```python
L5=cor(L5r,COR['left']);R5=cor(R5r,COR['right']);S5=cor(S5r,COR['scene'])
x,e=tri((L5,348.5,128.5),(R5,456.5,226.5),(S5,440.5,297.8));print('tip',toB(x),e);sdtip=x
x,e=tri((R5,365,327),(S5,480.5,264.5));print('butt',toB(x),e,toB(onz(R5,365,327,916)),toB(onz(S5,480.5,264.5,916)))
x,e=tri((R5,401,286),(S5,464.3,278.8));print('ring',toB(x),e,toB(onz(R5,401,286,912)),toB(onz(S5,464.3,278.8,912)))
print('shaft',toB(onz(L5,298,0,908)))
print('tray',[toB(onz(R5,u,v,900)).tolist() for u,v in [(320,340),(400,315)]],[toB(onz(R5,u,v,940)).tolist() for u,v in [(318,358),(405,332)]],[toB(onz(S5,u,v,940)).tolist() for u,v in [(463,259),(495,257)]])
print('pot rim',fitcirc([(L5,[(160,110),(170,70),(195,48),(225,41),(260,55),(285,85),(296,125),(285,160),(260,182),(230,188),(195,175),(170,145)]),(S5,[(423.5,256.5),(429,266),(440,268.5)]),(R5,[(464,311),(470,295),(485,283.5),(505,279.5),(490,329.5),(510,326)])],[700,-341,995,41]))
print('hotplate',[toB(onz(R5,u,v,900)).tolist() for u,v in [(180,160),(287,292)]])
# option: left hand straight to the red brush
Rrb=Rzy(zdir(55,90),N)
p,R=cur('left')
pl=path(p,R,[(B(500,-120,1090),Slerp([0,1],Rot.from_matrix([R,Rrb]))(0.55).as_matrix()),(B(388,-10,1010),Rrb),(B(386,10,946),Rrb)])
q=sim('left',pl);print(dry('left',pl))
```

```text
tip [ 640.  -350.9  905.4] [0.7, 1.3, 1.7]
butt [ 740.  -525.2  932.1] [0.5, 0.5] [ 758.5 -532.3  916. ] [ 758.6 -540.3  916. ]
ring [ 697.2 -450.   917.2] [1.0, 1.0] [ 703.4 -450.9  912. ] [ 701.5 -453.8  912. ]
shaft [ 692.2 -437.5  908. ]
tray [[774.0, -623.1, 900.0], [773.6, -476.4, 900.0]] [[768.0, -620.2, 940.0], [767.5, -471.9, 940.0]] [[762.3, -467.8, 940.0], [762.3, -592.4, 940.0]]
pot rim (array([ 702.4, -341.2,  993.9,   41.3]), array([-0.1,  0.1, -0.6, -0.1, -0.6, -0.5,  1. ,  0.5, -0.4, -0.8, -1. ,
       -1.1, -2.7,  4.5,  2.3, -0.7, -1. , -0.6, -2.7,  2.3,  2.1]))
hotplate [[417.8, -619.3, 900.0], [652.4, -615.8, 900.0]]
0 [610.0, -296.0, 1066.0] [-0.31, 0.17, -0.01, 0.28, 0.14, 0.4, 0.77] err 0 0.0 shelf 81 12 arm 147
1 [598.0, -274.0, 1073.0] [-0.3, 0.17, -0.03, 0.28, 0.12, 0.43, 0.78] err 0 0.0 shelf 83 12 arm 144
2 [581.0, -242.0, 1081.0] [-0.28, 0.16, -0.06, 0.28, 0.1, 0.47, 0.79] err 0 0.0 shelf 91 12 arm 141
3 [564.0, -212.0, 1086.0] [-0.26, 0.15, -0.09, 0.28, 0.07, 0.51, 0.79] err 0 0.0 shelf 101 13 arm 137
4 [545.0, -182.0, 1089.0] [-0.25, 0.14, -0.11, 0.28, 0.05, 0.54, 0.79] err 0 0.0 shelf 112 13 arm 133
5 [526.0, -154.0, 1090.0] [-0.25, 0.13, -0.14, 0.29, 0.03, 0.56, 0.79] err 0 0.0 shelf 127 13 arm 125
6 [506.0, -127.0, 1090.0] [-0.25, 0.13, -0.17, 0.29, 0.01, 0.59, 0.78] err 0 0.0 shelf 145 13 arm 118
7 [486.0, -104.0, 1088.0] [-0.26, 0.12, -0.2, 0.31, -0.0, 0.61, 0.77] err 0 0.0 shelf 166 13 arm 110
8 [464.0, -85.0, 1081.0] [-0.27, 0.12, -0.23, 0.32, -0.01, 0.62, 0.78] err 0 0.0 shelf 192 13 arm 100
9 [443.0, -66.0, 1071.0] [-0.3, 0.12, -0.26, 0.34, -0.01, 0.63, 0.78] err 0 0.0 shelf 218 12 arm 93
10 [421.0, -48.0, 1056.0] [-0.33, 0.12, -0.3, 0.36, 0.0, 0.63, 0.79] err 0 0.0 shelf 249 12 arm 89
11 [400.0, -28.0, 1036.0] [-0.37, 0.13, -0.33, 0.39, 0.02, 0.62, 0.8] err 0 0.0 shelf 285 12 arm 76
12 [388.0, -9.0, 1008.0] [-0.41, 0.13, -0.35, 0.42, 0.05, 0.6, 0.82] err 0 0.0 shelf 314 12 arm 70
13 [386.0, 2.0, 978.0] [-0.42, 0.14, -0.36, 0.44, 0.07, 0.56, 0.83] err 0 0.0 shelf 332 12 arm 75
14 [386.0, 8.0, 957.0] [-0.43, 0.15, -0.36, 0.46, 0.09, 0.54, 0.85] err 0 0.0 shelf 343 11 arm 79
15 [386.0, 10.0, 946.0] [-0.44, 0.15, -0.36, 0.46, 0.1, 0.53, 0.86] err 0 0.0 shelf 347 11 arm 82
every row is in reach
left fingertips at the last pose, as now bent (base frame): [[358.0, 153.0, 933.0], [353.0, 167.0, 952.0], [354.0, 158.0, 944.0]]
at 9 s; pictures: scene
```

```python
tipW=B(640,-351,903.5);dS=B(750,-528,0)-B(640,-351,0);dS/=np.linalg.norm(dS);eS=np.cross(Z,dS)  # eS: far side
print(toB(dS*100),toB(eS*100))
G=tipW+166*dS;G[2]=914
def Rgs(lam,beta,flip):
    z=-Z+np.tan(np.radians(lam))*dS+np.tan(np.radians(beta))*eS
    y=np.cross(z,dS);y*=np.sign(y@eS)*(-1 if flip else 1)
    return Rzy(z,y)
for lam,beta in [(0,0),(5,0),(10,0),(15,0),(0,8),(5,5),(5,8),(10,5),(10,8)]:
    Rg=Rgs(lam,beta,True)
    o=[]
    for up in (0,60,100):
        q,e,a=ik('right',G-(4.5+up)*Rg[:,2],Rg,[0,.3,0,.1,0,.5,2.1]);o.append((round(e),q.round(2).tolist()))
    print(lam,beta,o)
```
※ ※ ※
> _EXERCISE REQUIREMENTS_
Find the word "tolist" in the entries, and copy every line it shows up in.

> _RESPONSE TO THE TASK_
print('tray',[toB(onz(R5,u,v,900)).tolist() for u,v in [(320,340),(400,315)]],[toB(onz(R5,u,v,940)).tolist() for u,v in [(318,358),(405,332)]],[toB(onz(S5,u,v,940)).tolist() for u,v in [(463,259),(495,257)]])
print('hotplate',[toB(onz(R5,u,v,900)).tolist() for u,v in [(180,160),(287,292)]])
        q,e,a=ik('right',G-(4.5+up)*Rg[:,2],Rg,[0,.3,0,.1,0,.5,2.1]);o.append((round(e),q.round(2).tolist()))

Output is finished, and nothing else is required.